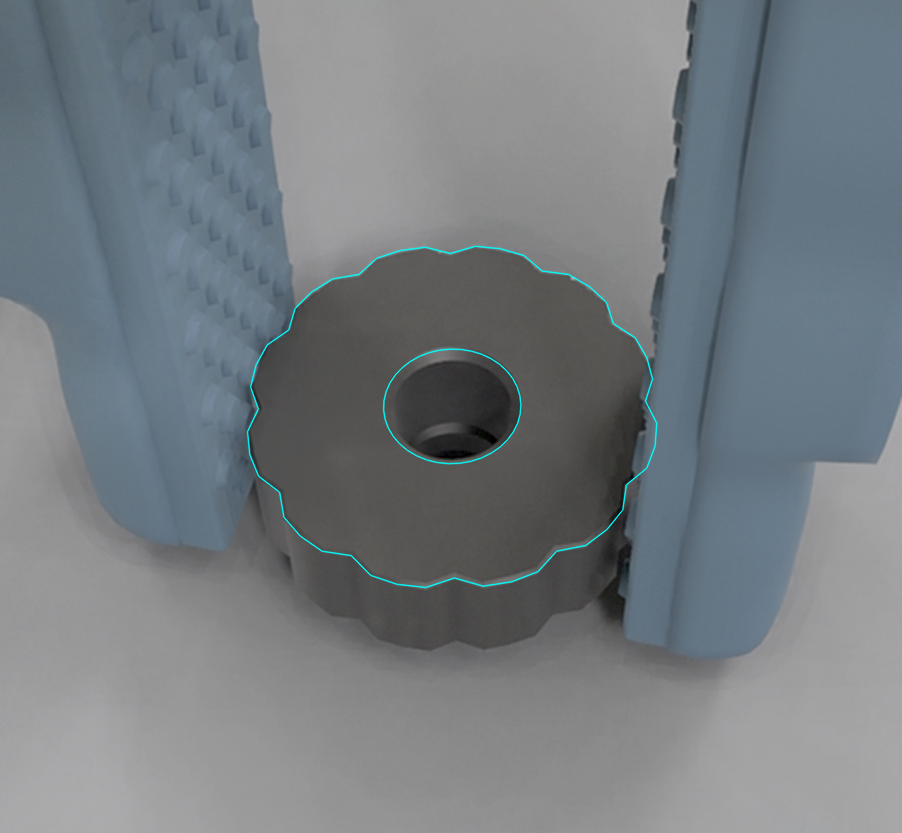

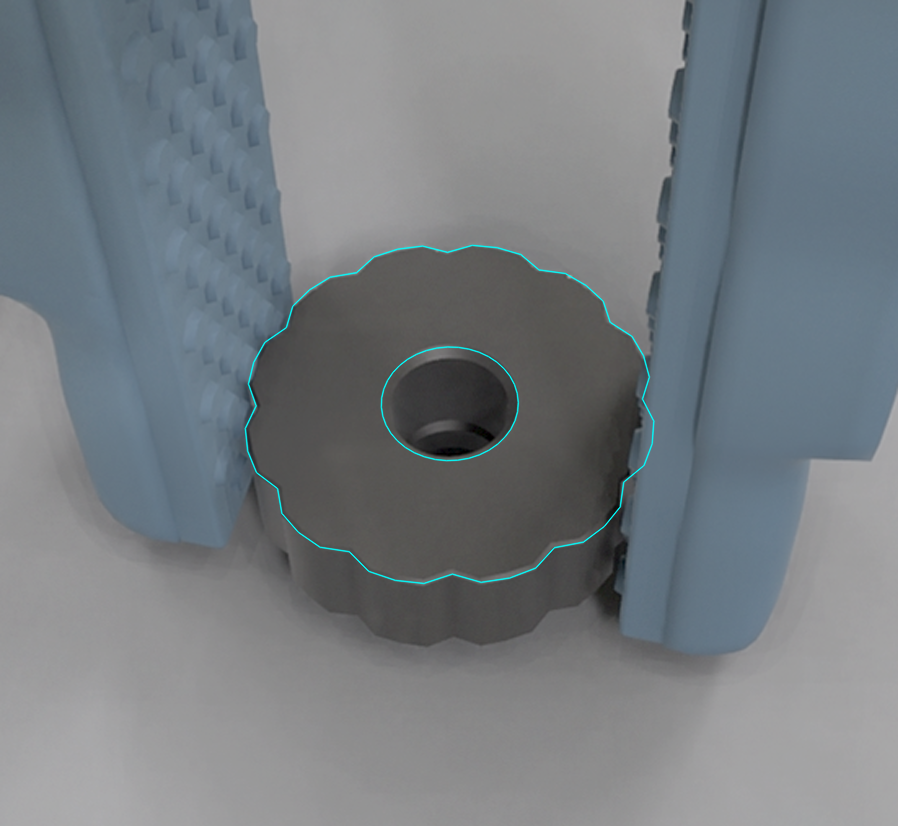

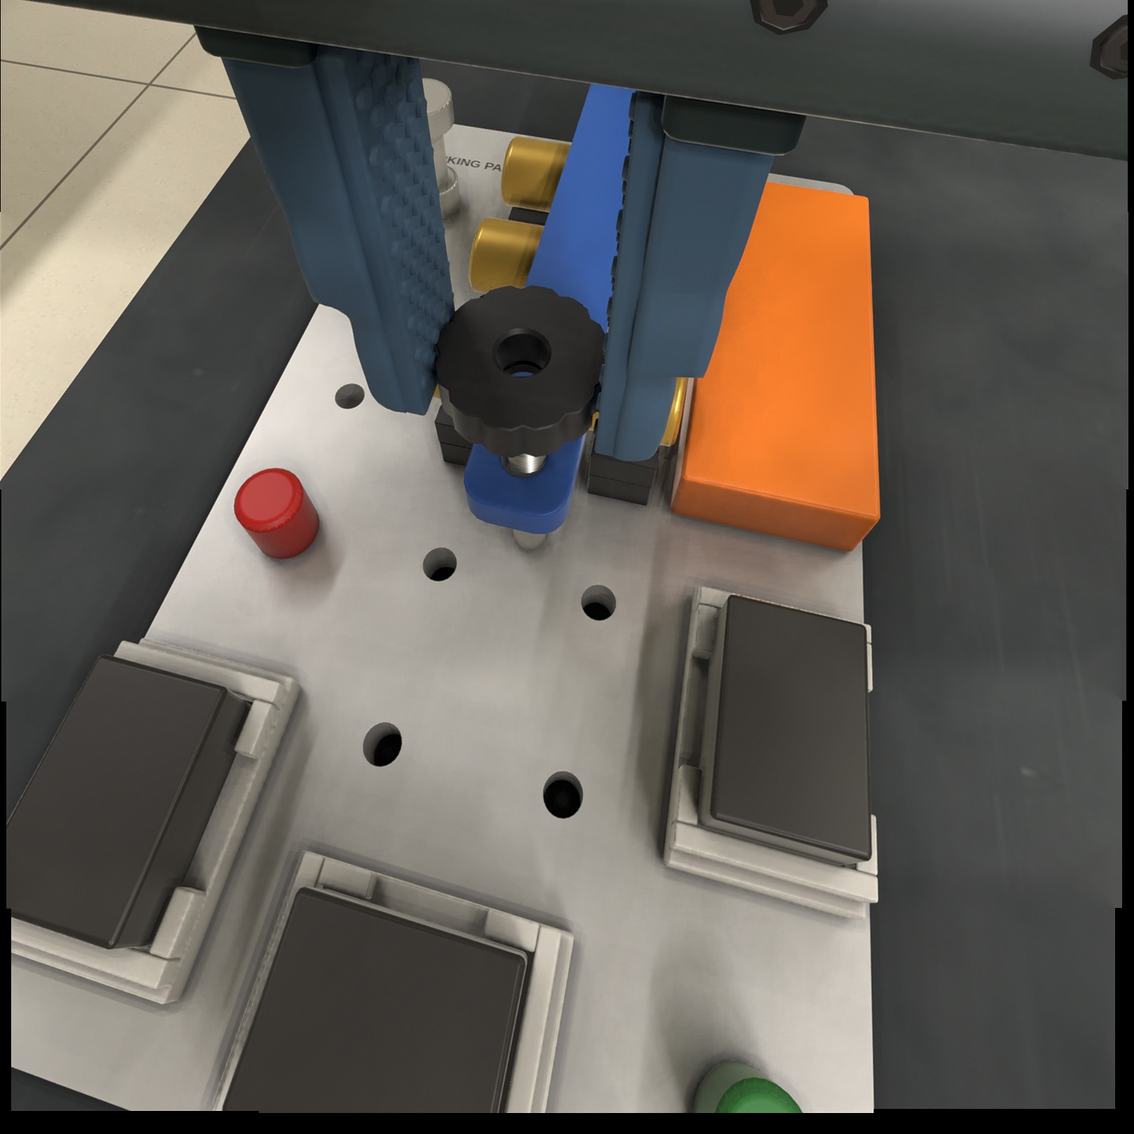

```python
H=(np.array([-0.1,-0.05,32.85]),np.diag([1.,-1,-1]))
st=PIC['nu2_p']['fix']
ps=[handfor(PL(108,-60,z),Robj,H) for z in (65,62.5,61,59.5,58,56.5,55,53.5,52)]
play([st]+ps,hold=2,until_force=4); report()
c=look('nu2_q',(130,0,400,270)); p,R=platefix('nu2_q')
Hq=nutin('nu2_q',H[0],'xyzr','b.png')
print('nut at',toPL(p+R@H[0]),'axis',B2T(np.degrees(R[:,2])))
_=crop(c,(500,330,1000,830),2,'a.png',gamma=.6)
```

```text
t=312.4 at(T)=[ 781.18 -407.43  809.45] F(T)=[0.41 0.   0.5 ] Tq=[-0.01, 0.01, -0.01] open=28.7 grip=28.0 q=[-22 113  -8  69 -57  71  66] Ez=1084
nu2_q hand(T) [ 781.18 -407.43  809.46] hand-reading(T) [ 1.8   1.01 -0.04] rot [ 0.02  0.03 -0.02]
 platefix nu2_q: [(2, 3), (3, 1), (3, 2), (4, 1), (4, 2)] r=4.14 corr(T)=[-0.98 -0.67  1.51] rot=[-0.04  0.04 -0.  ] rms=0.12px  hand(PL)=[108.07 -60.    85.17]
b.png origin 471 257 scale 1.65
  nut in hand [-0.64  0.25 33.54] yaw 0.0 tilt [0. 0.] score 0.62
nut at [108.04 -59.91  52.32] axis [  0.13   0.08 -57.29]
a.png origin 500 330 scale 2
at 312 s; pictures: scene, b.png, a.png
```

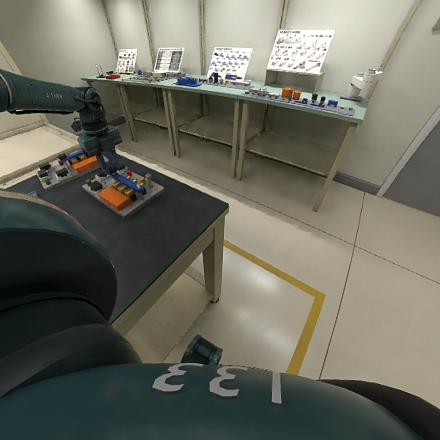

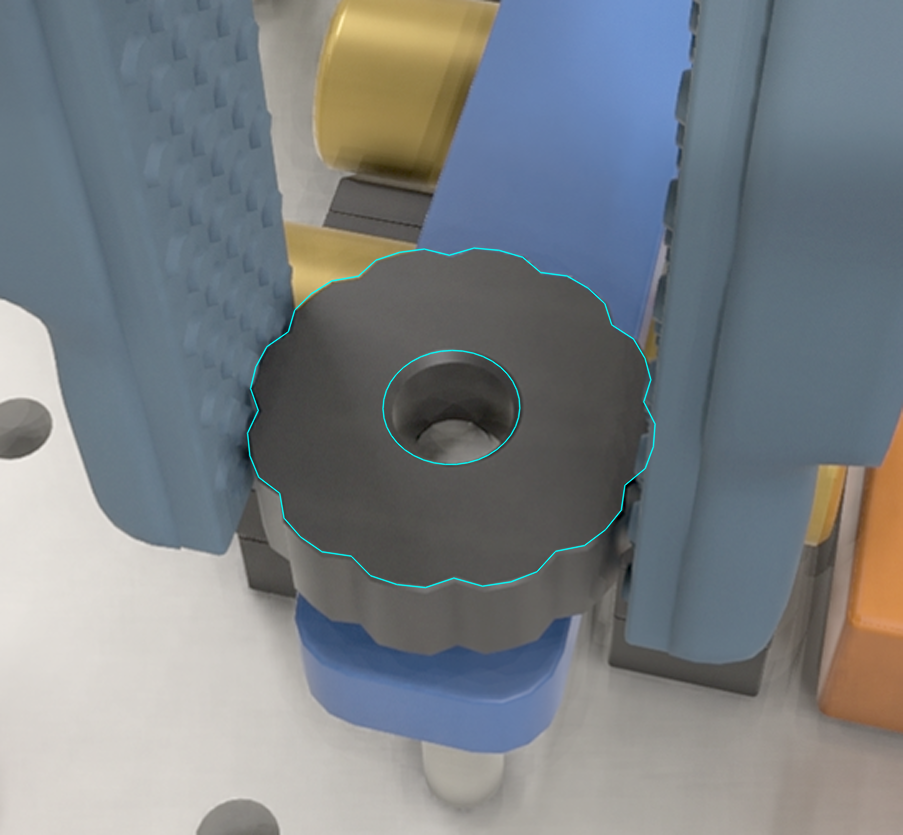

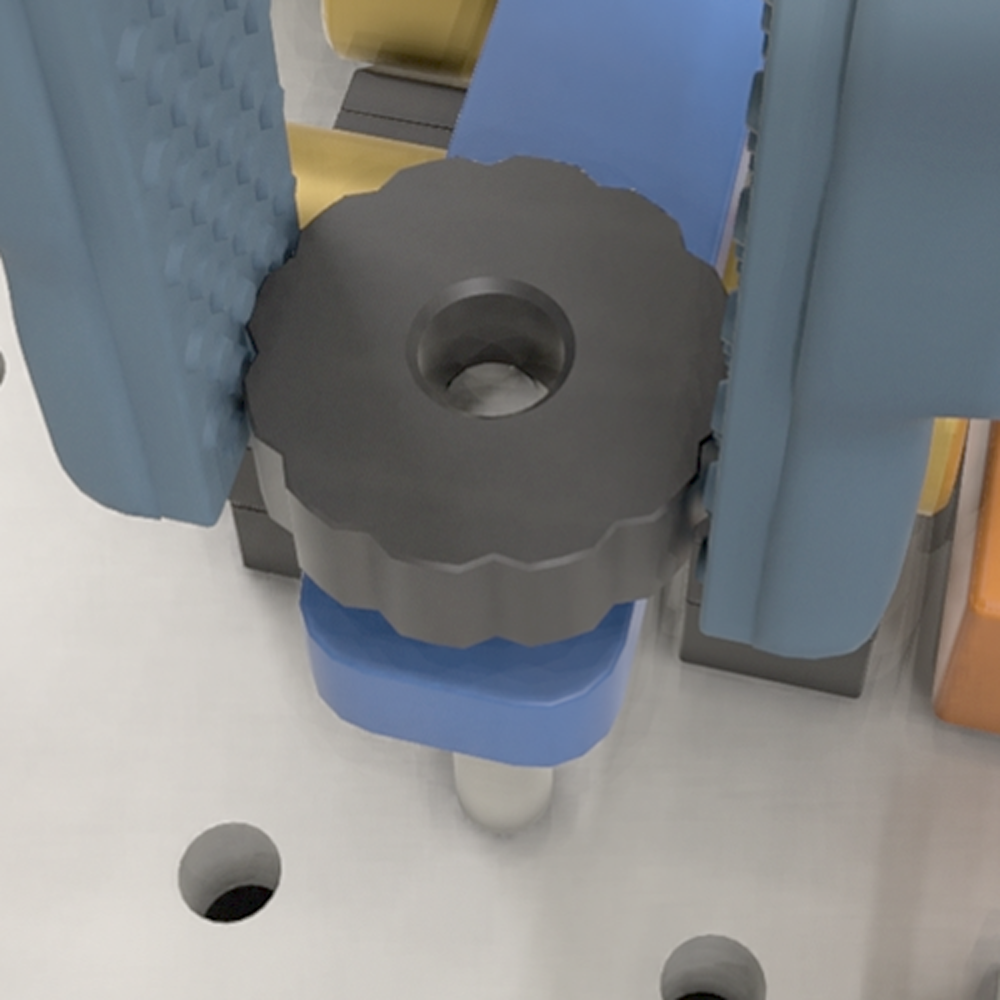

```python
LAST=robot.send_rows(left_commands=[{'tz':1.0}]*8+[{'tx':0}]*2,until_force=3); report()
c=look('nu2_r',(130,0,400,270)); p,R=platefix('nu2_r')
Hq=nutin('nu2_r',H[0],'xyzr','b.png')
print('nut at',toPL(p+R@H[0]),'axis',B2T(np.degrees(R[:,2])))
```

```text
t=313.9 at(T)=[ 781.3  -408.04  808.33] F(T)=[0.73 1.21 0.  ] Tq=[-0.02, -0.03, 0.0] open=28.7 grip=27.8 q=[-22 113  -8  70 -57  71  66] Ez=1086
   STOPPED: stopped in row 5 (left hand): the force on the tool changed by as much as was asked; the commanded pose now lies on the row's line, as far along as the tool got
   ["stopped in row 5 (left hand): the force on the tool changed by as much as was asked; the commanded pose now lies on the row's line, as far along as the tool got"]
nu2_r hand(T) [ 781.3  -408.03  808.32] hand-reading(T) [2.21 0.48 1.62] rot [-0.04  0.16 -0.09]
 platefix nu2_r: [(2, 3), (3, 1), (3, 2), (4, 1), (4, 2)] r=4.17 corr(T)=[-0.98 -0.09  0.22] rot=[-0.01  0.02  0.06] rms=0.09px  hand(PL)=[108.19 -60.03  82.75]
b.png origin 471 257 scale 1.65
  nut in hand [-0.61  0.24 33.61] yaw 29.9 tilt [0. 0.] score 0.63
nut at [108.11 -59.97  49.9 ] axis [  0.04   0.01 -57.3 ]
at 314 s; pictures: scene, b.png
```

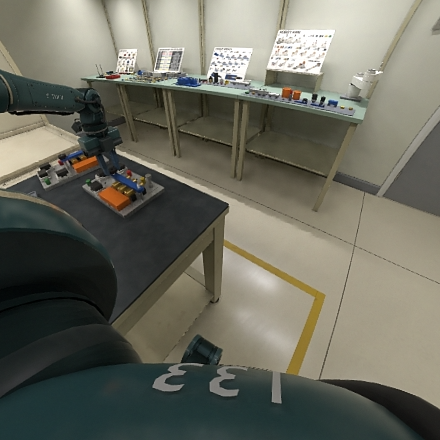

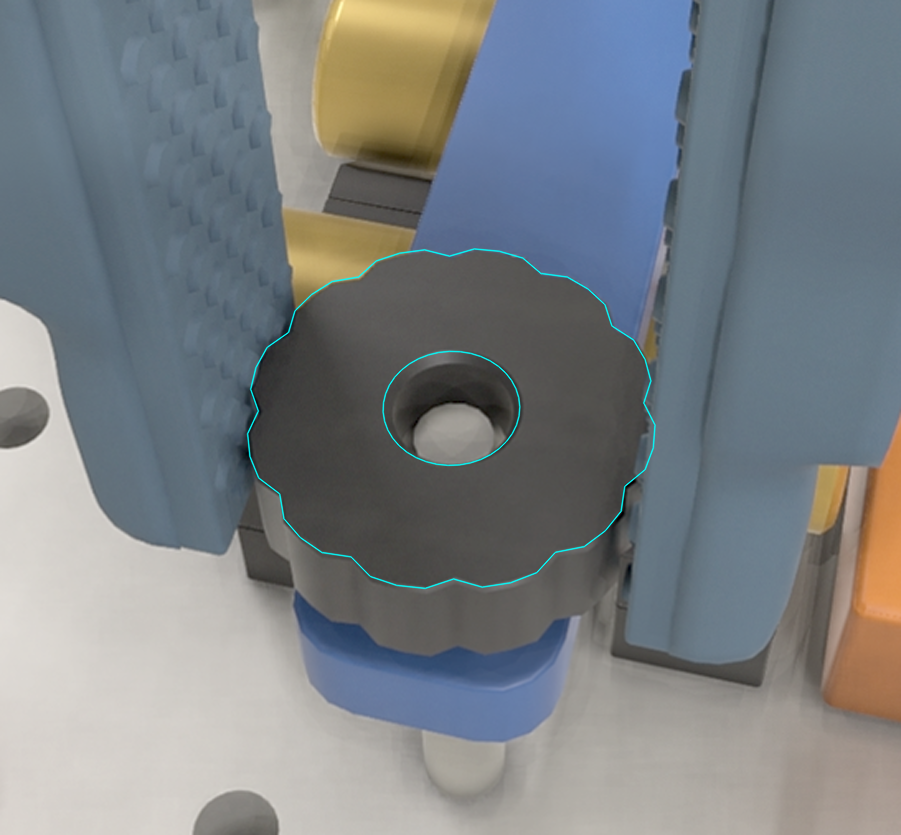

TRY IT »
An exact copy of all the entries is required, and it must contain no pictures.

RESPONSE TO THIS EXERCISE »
```python
H=(np.array([-0.1,-0.05,32.85]),np.diag([1.,-1,-1]))
st=PIC['nu2_p']['fix']
ps=[handfor(PL(108,-60,z),Robj,H) for z in (65,62.5,61,59.5,58,56.5,55,53.5,52)]
play([st]+ps,hold=2,until_force=4); report()
c=look('nu2_q',(130,0,400,270)); p,R=platefix('nu2_q')
Hq=nutin('nu2_q',H[0],'xyzr','b.png')
print('nut at',toPL(p+R@H[0]),'axis',B2T(np.degrees(R[:,2])))
_=crop(c,(500,330,1000,830),2,'a.png',gamma=.6)
```

```text
t=312.4 at(T)=[ 781.18 -407.43  809.45] F(T)=[0.41 0.   0.5 ] Tq=[-0.01, 0.01, -0.01] open=28.7 grip=28.0 q=[-22 113  -8  69 -57  71  66] Ez=1084
nu2_q hand(T) [ 781.18 -407.43  809.46] hand-reading(T) [ 1.8   1.01 -0.04] rot [ 0.02  0.03 -0.02]
 platefix nu2_q: [(2, 3), (3, 1), (3, 2), (4, 1), (4, 2)] r=4.14 corr(T)=[-0.98 -0.67  1.51] rot=[-0.04  0.04 -0.  ] rms=0.12px  hand(PL)=[108.07 -60.    85.17]
b.png origin 471 257 scale 1.65
  nut in hand [-0.64  0.25 33.54] yaw 0.0 tilt [0. 0.] score 0.62
nut at [108.04 -59.91  52.32] axis [  0.13   0.08 -57.29]
a.png origin 500 330 scale 2
at 312 s; pictures: scene, b.png, a.png
```




```python
LAST=robot.send_rows(left_commands=[{'tz':1.0}]*8+[{'tx':0}]*2,until_force=3); report()
c=look('nu2_r',(130,0,400,270)); p,R=platefix('nu2_r')
Hq=nutin('nu2_r',H[0],'xyzr','b.png')
print('nut at',toPL(p+R@H[0]),'axis',B2T(np.degrees(R[:,2])))
```

```text
t=313.9 at(T)=[ 781.3  -408.04  808.33] F(T)=[0.73 1.21 0.  ] Tq=[-0.02, -0.03, 0.0] open=28.7 grip=27.8 q=[-22 113  -8  70 -57  71  66] Ez=1086
   STOPPED: stopped in row 5 (left hand): the force on the tool changed by as much as was asked; the commanded pose now lies on the row's line, as far along as the tool got
   ["stopped in row 5 (left hand): the force on the tool changed by as much as was asked; the commanded pose now lies on the row's line, as far along as the tool got"]
nu2_r hand(T) [ 781.3  -408.03  808.32] hand-reading(T) [2.21 0.48 1.62] rot [-0.04  0.16 -0.09]
 platefix nu2_r: [(2, 3), (3, 1), (3, 2), (4, 1), (4, 2)] r=4.17 corr(T)=[-0.98 -0.09  0.22] rot=[-0.01  0.02  0.06] rms=0.09px  hand(PL)=[108.19 -60.03  82.75]
b.png origin 471 257 scale 1.65
  nut in hand [-0.61  0.24 33.61] yaw 29.9 tilt [0. 0.] score 0.63
nut at [108.11 -59.97  49.9 ] axis [  0.04   0.01 -57.3 ]
at 314 s; pictures: scene, b.png
```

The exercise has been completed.